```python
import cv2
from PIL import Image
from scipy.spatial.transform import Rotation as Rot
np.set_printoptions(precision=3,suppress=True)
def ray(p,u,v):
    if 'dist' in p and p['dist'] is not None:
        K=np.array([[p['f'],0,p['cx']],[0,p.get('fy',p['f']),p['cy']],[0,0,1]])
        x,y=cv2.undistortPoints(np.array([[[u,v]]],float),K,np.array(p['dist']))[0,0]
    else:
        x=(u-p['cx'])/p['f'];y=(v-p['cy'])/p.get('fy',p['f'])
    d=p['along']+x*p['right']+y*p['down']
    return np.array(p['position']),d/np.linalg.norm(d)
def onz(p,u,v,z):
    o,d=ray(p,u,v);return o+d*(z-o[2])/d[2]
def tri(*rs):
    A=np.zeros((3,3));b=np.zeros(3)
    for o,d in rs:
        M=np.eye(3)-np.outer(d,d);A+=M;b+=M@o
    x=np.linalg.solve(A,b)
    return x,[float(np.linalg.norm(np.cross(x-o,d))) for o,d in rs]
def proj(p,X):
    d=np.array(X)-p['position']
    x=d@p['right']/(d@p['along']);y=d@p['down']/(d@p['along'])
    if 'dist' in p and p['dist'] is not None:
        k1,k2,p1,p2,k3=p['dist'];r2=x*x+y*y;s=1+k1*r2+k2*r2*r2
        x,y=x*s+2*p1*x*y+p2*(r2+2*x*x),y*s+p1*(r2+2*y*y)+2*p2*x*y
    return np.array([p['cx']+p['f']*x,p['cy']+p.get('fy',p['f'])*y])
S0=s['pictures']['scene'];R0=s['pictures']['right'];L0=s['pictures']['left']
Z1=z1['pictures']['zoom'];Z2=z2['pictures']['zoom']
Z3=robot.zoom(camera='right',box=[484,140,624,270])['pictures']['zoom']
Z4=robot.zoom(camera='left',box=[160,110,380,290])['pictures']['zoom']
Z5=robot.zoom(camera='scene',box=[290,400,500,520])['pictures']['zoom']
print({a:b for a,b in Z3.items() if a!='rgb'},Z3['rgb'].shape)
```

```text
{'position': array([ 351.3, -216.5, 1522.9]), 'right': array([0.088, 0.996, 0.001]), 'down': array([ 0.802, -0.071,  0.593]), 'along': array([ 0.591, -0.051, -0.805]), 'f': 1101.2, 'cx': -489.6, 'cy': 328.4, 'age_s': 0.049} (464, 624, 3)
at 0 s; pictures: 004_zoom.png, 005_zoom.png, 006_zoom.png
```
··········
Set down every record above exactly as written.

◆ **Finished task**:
```python
import cv2
from PIL import Image
from scipy.spatial.transform import Rotation as Rot
np.set_printoptions(precision=3,suppress=True)
def ray(p,u,v):
    if 'dist' in p and p['dist'] is not None:
        K=np.array([[p['f'],0,p['cx']],[0,p.get('fy',p['f']),p['cy']],[0,0,1]])
        x,y=cv2.undistortPoints(np.array([[[u,v]]],float),K,np.array(p['dist']))[0,0]
    else:
        x=(u-p['cx'])/p['f'];y=(v-p['cy'])/p.get('fy',p['f'])
    d=p['along']+x*p['right']+y*p['down']
    return np.array(p['position']),d/np.linalg.norm(d)
def onz(p,u,v,z):
    o,d=ray(p,u,v);return o+d*(z-o[2])/d[2]
def tri(*rs):
    A=np.zeros((3,3));b=np.zeros(3)
    for o,d in rs:
        M=np.eye(3)-np.outer(d,d);A+=M;b+=M@o
    x=np.linalg.solve(A,b)
    return x,[float(np.linalg.norm(np.cross(x-o,d))) for o,d in rs]
def proj(p,X):
    d=np.array(X)-p['position']
    x=d@p['right']/(d@p['along']);y=d@p['down']/(d@p['along'])
    if 'dist' in p and p['dist'] is not None:
        k1,k2,p1,p2,k3=p['dist'];r2=x*x+y*y;s=1+k1*r2+k2*r2*r2
        x,y=x*s+2*p1*x*y+p2*(r2+2*x*x),y*s+p1*(r2+2*y*y)+2*p2*x*y
    return np.array([p['cx']+p['f']*x,p['cy']+p.get('fy',p['f'])*y])
S0=s['pictures']['scene'];R0=s['pictures']['right'];L0=s['pictures']['left']
Z1=z1['pictures']['zoom'];Z2=z2['pictures']['zoom']
Z3=robot.zoom(camera='right',box=[484,140,624,270])['pictures']['zoom']
Z4=robot.zoom(camera='left',box=[160,110,380,290])['pictures']['zoom']
Z5=robot.zoom(camera='scene',box=[290,400,500,520])['pictures']['zoom']
print({a:b for a,b in Z3.items() if a!='rgb'},Z3['rgb'].shape)
```

```text
{'position': array([ 351.3, -216.5, 1522.9]), 'right': array([0.088, 0.996, 0.001]), 'down': array([ 0.802, -0.071,  0.593]), 'along': array([ 0.591, -0.051, -0.805]), 'f': 1101.2, 'cx': -489.6, 'cy': 328.4, 'age_s': 0.049} (464, 624, 3)
at 0 s; pictures: 004_zoom.png, 005_zoom.png, 006_zoom.png
```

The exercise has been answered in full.